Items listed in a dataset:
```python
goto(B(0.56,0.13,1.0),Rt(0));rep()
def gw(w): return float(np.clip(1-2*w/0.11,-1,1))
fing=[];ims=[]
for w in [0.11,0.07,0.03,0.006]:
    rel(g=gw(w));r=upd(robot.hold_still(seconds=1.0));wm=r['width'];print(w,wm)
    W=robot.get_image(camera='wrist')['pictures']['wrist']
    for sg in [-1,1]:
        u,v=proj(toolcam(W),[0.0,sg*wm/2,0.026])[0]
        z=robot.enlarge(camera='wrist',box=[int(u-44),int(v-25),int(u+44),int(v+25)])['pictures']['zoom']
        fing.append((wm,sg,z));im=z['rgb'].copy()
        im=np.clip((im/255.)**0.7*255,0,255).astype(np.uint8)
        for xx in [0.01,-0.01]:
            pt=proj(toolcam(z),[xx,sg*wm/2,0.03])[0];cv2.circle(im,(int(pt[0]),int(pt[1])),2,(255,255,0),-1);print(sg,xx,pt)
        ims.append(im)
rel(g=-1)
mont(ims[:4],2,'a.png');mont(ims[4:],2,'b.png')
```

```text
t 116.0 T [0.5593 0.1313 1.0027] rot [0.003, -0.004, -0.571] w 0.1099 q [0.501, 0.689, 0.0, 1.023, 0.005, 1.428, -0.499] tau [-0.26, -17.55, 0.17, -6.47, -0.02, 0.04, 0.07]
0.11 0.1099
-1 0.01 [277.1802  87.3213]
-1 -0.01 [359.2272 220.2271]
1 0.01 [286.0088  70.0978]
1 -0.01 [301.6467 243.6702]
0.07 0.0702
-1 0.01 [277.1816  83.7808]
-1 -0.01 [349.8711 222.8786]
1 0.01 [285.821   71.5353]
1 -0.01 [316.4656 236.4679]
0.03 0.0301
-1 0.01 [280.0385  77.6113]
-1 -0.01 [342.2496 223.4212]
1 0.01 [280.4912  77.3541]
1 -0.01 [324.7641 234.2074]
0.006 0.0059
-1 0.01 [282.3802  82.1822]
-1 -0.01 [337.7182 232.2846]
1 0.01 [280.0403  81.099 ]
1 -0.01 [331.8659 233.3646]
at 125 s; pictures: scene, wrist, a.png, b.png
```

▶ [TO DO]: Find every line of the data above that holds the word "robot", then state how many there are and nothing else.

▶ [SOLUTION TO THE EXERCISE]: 3